There's something strange near the galactic center.
Some 25,000 light-years from Earth, astronomers have found a weird star that almost blinked out of existence for several months before reappearing.
Astronomers believe the star, named VVV-WIT-08, could belong to a new class of star - giant beasts over 100 times the Sun that are eclipsed by a mysterious orbiting body once every few decades.
Stars with peculiar dimming signatures are an endless fascination. Although space is mostly relatively empty, it stands to reason that, with all the stuff out there, some of it will line up in such a way that stars are dimmed from our terrestrial perspective from time to time.

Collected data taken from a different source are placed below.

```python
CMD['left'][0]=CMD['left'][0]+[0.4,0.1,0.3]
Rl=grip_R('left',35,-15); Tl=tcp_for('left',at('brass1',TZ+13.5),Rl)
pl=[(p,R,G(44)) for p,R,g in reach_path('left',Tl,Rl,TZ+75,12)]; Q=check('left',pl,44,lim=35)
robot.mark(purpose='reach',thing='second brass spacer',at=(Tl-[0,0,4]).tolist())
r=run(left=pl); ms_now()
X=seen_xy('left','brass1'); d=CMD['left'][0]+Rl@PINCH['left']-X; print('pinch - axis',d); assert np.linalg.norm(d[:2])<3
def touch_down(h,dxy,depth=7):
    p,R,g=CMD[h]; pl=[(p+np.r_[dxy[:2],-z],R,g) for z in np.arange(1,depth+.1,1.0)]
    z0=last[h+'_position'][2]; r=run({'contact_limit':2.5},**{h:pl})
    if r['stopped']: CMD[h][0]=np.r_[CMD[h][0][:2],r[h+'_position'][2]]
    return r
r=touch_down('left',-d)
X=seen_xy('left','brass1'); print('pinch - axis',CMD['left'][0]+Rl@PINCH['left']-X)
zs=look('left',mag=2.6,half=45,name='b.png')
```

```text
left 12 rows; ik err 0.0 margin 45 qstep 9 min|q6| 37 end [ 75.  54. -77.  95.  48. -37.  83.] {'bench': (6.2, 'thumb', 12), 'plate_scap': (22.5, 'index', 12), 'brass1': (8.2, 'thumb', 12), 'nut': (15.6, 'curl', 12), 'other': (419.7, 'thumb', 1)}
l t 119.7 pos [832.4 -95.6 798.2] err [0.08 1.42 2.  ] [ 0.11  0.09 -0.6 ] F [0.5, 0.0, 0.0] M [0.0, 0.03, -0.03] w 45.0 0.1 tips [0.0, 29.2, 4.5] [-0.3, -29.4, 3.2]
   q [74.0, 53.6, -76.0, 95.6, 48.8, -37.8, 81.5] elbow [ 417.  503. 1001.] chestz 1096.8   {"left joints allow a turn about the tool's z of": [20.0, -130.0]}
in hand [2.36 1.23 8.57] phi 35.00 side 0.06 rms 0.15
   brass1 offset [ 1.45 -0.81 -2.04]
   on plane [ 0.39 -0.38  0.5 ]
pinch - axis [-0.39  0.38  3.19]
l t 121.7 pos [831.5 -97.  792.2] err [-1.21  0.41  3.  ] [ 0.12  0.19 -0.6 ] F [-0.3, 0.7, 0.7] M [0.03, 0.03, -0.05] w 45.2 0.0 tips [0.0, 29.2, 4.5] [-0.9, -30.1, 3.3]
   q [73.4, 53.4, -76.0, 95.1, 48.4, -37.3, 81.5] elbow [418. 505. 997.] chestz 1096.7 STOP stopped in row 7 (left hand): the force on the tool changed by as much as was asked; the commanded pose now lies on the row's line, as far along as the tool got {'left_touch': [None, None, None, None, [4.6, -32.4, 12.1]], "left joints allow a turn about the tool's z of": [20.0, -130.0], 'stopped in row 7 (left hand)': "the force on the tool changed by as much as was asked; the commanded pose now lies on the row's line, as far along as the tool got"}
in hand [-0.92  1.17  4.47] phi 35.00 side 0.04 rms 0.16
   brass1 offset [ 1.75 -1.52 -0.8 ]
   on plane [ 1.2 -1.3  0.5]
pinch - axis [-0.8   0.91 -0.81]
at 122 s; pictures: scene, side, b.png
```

It's not always easy to tell what that stuff is, though. A giant planet? Space dust? Debris from a disrupted object? A cosmic dragon?
The case of VVV-WIT-08 is a doozy. Although other stars have exhibited similar dips in light, none have been so deep. The culprit, astronomers think, could be another star or planet, surrounded by a thick, opaque disk of dust on a long orbit around VVV-WIT-08, that covers the star completely when it passes in front of our view.
"It's amazing that we just observed a dark, large and elongated object pass between us and the distant star and we can only speculate what its origin is," said astronomer Sergey Koposov from the University of Edinburgh in Scotland.
The model of an orbital companion with a giant disk isn't without precedent. One famous, well-known example is Epsilon Aurigae, a supergiant star and with a disk-shrouded companion on a 27-year orbit that dims the star by about 50 percent for up to 730 days.
Then there's the system TYC 2505-672-1, a red giant star with a dusty companion on a 69-year orbit that eclipses the star for a period of 3.5 years.
The survey that picked up VVV-WIT-08 (the "WIT" stands for "what is this?" because astronomers are great like that), the VISTA Variables in the Via Lactea (VVV) survey, picked up a couple of other candidates that seemed to exhibit the same behavior. Because the data on those stars aren't as complete as the data for VVV-WIT-08, they are yet to be described.
We know the star's peculiarity isn't an error, though. The dimming was also observed by the Optical Gravitational Lensing Experiment using the Warsaw Telescope in Chile, which means it wasn't a glitch (although it would have to be a very strange sort of glitch).
The data show that the dimming event lasted for approximately 200 days, with a nearly symmetrical light curve, quenching the star's light by up to 97 percent. The density of objects required in that region of space for the chance alignment of two random bodies is much higher than observed, so the team believes the two objects are gravitationally bound.
The orbital period is unknown, but it has to be at least a few decades, according to mathematical modelling.
And the discovery suggests such systems may not be all that uncommon.
"There are certainly more to be found, but the challenge now is in figuring out what the hidden companions are, and how they came to be surrounded by discs, despite orbiting so far from the giant star," said astronomer Leigh Smith of the University of Cambridge.
"In doing so, we might learn something new about how these kinds of systems evolve."
The research has been published in the Monthly Notices of the Royal Astronomical Society.